Il restera, pour l’Histoire, le Premier ministre d’une cohabitation difficile, tendue, mais tant bien que mal correcte et conforme à l’esprit des institutions, avec un chef de l’État jaloux de ses prérogatives mais contraint à laisser le Premier ministre que lui avaient imposé les circonstances mener, comme le stipule la Constitution de 1958, la politique de la nation.
C’est dans ce cadre soigneusement délimité que Lionel Jospin avait gouverné la France de 1997 à 2002, fait baisser le déficit chronique des finances publiques et pu imposer les fameuses 35 heures, mesure généreuse, effectivement inscrite dans le programme socialiste et aberration économique dont la France paierait ultérieurement les conséquences néfastes.
PS : un marigot où des lézards se prennent pour des crocodiles
Au fait, s’agissait-il seulement, cette semaine, d’enterrer un homme politique ou de célébrer symboliquement, en même temps que le mort, les obsèques de la gauche plurielle, turbulente, diverse mais unie derrière lui pendant cinq ans et l’inhumation des promesses, des avancées et des espoirs dont elle se disait encore porteuse il y a un quart de siècle.
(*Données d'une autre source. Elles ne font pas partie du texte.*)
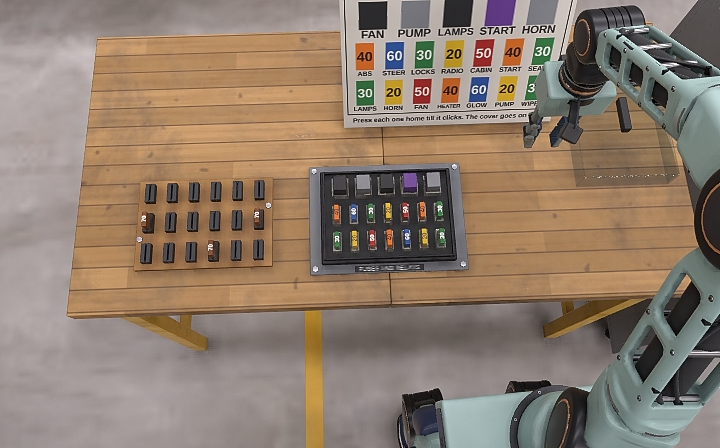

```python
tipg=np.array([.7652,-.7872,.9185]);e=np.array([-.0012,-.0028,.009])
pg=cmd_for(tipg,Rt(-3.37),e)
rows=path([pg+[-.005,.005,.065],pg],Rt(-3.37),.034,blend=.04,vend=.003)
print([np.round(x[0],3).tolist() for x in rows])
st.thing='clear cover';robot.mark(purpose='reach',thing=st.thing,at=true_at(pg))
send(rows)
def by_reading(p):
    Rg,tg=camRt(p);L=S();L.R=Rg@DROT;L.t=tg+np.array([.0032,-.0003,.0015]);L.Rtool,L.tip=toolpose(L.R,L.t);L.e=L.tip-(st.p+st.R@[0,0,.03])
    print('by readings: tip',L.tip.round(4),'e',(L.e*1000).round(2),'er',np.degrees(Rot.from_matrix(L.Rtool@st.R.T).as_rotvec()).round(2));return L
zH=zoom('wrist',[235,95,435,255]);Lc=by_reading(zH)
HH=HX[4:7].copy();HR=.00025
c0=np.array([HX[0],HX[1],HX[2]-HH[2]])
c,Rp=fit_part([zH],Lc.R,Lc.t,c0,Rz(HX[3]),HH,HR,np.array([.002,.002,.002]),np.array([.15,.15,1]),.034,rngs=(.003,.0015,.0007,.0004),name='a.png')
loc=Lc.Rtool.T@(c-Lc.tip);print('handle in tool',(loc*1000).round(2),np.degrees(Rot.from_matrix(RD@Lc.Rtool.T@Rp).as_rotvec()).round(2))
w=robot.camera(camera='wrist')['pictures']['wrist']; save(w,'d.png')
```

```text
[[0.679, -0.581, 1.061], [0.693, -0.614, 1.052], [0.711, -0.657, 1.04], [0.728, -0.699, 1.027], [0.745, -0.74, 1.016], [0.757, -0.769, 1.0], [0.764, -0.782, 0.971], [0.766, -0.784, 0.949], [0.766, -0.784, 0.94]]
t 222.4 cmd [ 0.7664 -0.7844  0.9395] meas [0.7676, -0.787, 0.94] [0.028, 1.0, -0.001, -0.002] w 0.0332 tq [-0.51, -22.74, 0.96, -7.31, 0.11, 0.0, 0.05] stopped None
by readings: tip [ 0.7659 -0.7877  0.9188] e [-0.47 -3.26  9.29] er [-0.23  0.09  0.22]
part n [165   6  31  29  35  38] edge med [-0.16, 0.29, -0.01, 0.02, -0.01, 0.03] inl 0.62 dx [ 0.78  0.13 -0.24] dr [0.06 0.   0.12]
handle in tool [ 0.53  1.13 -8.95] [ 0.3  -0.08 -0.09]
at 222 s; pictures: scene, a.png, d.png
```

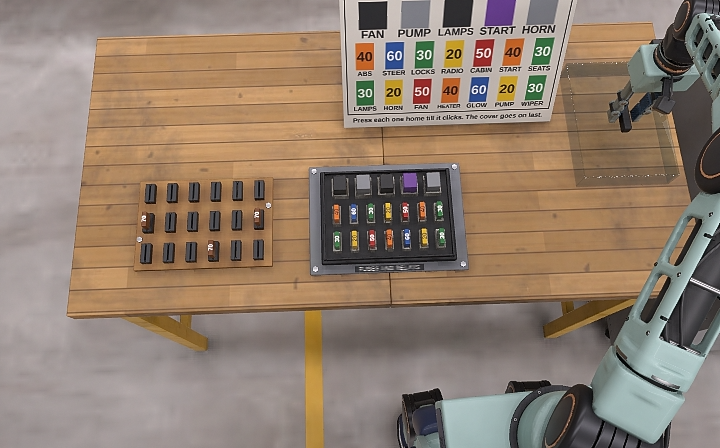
Face à l'hôtel des Invalides, puis au cimetière Montparnasse, se pressaient autour du cercueil puis de la tombe de l’ancien Premier ministre les fantômes et les ultimes survivants de ce qui avait été, il y a un quart de siècle, autour de Jospin et sous sa houlette, le Parti socialiste qui se disait alors et semblait en effet s’être métamorphosé à la fois en incarnation de la gauche démocratique et en parti de gouvernement.
Mauroy, Fabius, Moscovici, Rocard, Chevènement Strauss-Kahn, Lang, Aubry, Védrine, Badinter, Dumas, morts, demi-morts, retraités, ils étaient l’invisible cortège que Lionel Jospin invitait à l’accompagner une dernière fois. Quelle décadence, quelle dégringolade, quelle sinistre rigolade ! Que reste-t-il de ce parti que Mitterrand avait conduit à la victoire et qui n’a pas résisté aux délices, aux poisons et à l’usure du pouvoir ? Un marigot où des lézards qui se prennent pour des crocodiles se disputent les dernières miettes du festin, où Boris Vallaud et Nicolas Mayer-Rossignol s’affrontent sous le regard paterne de Hollande et les yeux affolés d’Olivier Faure dans une bataille d’homoncules aspirant à porter la bannière effilochée d’un mouvement crépusculaire dont le potentiel électoral, lors de la prochaine présidentielle, oscille entre 1 et 5 % des intentions de vote.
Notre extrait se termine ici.